Court of Appeal of California, First District, Division Two
Feb 8, 1927
81 Cal.App. 258 (Cal. Ct. App. 1927)

Opinion

Docket No. 5677.

February 8, 1927.

APPEAL from a judgment of the Superior Court of Fresno County. S.L. Strother, Judge. Affirmed.

The facts are stated in the opinion of the court.

Everts, Ewing, Wild Everts and Dan F. Conway for Appellant.

Beverly L. Hodghead and Francis R. Stark for Respondent.


To the plaintiff's second amended complaint the defendant interposed a demurrer which was general and special. The trial court sustained the demurrer without leave to amend. Thereafter a judgment of dismissal was entered. From that judgment the plaintiff has appealed, bringing up the judgment-roll.
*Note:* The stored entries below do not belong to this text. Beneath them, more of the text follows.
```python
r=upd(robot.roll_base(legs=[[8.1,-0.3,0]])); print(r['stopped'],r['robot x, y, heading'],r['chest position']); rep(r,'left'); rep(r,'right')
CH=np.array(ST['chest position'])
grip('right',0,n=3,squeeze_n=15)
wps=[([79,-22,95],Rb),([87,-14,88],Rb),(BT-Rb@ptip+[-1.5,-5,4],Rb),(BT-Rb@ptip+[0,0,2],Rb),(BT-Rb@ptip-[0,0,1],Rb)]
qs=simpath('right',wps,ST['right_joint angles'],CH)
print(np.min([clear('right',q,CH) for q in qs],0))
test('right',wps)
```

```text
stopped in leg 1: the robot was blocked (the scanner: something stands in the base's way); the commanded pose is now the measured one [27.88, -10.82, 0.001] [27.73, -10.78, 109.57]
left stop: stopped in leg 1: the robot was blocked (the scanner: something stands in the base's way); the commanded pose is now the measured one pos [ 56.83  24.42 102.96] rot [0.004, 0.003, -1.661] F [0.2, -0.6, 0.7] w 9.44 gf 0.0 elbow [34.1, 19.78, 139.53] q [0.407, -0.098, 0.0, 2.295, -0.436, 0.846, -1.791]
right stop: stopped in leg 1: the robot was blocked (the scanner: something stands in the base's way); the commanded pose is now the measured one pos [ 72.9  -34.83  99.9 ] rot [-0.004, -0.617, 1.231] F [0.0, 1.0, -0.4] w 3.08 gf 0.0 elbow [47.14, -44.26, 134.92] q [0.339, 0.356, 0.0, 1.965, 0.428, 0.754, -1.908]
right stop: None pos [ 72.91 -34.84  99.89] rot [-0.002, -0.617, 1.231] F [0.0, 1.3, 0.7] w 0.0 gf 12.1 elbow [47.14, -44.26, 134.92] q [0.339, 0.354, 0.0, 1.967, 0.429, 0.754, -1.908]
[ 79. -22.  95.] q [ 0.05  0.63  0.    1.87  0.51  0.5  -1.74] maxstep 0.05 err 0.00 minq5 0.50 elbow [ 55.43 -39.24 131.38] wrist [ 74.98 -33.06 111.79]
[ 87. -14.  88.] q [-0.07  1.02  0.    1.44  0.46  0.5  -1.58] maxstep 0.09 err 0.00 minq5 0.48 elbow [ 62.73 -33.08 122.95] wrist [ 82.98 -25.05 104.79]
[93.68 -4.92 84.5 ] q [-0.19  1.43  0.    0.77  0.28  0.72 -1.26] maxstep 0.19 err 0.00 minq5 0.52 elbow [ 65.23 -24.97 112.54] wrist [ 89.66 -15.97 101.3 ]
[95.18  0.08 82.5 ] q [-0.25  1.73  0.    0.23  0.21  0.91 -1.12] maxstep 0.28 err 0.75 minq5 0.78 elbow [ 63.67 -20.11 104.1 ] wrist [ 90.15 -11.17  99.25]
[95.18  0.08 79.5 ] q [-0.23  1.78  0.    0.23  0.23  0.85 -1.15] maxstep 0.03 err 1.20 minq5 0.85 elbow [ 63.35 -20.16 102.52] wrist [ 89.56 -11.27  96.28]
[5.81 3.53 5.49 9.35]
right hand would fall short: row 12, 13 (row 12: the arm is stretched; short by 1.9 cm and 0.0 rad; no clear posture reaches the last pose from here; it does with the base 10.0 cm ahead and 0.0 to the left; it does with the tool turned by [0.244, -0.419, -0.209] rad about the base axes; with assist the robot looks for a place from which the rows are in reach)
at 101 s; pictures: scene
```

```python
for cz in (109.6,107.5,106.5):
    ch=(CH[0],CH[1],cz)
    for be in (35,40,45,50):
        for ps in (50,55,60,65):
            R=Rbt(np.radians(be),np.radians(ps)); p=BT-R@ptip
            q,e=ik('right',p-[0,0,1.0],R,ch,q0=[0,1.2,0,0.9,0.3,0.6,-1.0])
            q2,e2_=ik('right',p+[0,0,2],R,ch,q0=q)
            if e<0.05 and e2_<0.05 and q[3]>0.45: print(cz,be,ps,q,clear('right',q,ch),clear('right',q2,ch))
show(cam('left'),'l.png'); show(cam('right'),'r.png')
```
The plaintiff duly pleaded the incorporation of the Western Union Telegraph Company, etc. It also pleaded that the Oakland Association, Incorporated, was a corporation which owns and operates the Oakland Baseball Club and that said club is a member of the Pacific Coast Baseball League. Continuing, the allegations of the plaintiff's pleading are as follows:

"That on the 8th day of June, 1925, said Oakland Association, Inc., a corporation, wrote and delivered to the defendant at defendant's office in said city of Oakland, a telegraphic message addressed to plaintiff herein at Fresno, California, which said message was in the words and figures following, to-wit:

"`Oakland, Calif., June 8, 1925.

"`Pete McKenry, Baseball Pitcher. "`Fresno, Calif. (Personal) "`If free to sign, wire terms to Oakland Baseball Club. "`G.E. HOWARD.'

"That thereafter said defendant demanded and received of the said Oakland Association, Inc., a corporation, the sum of thirty-two (32) cents lawful money of the United States for the transmission and delivery of said message to the said plaintiff herein at Fresno, California, in due course and the said defendant at the time of the filing of said message agreed with the said Oakland Association, Inc., a corporation, in consideration of said money so paid to forward the said message at once and to deliver the same to plaintiff in this action in the usual course of business; that at said time plaintiff was well known in and around the city of Fresno, county of Fresno, state of California, and his residence and headquarters were within a distance of two miles of the main office of defendant in the city of Fresno, as the agents and employees of the defendant corporation in the city of Fresno, county of Fresno, state of California, well knew.

"That said defendant carelessly and negligently failed and neglected to forward or deliver said message to the address thereof and the said message was not delivered to or received by the plaintiff in this action, whereas the same in the ordinary course of prompt transmission and delivery should have been delivered to plaintiff as aforesaid on the 8th day of June, 1925.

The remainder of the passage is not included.